Every summer goes by quickly, I guess that is just part of getting older. When I was a child I remember feeling like the summer days with no school friends to play with would drag on forever, and then every school year seemed to last an eternity while I waited to make it to the next class up.
It is one of the cruel realities of this world that it takes so long for a person to realize that time should be savored and not wished away. This summer feels like a new reality for my little family. Leila and Thea are still little of course, but their brand of little no longer requires nap times, or even a reasonable bedtime on special occasions. We can take them to a wedding and let them cut loose until *we* are the ones that need to go home and get to bed. We can take them on an all day boating adventure and watch them swim around independently while we get to enjoy the water at our own pace.
It is certainly a stage to be relished, and I am trying to do that, but part of me is having a hard time letting go of the times of chubby baby bodies in swim diapers, and boat naps taken on my lap…and I can’t think of a better reason to miss the fireworks then to need to have the baby in bed before dark.
Rants from Mommyland is a blog that I really enjoy, and while I was away enjoying vacation with my big girls they published a post that both hit home to me, and made me really question how I feel about this phase…the sweetspot.

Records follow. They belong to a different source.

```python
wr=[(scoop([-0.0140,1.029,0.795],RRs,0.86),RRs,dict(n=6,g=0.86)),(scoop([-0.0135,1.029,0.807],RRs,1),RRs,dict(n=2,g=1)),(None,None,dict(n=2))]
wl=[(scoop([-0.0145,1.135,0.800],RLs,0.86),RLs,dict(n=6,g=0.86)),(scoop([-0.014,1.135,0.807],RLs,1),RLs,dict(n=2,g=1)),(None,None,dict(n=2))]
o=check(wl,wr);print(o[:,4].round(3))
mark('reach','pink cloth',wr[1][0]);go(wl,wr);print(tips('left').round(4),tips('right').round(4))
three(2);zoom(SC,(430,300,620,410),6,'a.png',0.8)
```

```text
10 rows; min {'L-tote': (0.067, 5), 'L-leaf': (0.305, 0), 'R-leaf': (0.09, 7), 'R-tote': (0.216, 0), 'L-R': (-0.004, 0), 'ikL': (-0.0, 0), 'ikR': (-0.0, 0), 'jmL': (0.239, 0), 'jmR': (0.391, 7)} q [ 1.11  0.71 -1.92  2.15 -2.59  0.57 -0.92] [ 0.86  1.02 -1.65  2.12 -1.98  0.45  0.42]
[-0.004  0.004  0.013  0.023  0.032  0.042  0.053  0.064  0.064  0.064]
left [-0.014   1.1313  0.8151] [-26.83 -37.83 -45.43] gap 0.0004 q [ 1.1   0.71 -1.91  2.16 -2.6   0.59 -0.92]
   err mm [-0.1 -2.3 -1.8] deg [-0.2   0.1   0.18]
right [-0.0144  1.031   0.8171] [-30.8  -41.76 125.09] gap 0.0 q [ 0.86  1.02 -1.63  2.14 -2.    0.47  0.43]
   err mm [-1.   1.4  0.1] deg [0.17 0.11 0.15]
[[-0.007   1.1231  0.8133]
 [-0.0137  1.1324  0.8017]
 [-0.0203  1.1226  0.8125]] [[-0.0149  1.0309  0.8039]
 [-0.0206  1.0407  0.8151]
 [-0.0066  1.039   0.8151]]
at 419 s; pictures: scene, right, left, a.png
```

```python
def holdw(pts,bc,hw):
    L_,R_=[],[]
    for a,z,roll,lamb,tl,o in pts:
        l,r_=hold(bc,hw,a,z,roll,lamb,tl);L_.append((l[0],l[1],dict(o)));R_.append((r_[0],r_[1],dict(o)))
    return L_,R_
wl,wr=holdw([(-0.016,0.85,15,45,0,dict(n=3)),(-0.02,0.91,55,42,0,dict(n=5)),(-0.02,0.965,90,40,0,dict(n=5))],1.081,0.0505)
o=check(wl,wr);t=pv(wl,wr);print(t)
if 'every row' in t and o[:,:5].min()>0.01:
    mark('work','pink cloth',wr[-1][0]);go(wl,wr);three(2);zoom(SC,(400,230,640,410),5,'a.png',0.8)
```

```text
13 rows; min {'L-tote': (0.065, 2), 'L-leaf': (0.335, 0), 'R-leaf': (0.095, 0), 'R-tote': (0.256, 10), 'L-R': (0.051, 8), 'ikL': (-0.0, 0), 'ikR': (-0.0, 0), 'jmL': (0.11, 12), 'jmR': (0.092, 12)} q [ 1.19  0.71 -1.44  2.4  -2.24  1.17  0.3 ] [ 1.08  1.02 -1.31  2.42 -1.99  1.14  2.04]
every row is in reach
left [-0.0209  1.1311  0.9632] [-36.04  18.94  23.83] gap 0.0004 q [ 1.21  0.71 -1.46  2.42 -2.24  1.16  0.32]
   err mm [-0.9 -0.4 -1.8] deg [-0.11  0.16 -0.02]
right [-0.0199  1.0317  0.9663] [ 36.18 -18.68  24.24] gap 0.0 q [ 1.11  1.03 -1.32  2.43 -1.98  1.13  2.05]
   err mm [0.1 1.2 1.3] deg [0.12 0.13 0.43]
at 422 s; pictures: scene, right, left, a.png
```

My first reaction was to say, “No, say it isn’t so! I can’t be there yet. ” Sure, some things are getting easier, some things are sweeter, but just like a high school homecoming queen claiming their years at BFE high school as the best years of her life, I wanted to spit with laughter at the idea that this was *the* spot to be in. Maybe for you. But I refuse to move on to the next step and leave behind all of the wonderfulness of babyhood that made that spot so sweet.
Last week I took my daughters into a store called Justice. A store that only sells items that include at least one of the following: sequins, fluorescents, rhinestones or animal prints. In this store my girls demanded to pick out their own flair. There really wasn’t anything sweet about that.
Raising my girls has been full of sweet and sour…sometimes nearly too much of either to handle. Every bad day is outweighed by the days when they show me how beautiful and smart they are growing up to be. It’s always a balance, no matter the age, stage or time of year. As our summer is starting to come to a close, and my baby girl moves on to her last year of pre- school, and Leila heads off to second grade I am doing my best to savor the good, and use the bad to remind me of all of the savory moments I have to fall back on, like the memory of Leila maneuvering around the stumps of Truman lake in a kayak all by herself. And of sweet Thea as she sits on the floor meticulously putting together a puzzle, taking it a part, putting it away and getting out a new one, one that is “really really realllllyyyy hard!”
God has blessed me, and the blessings keep coming.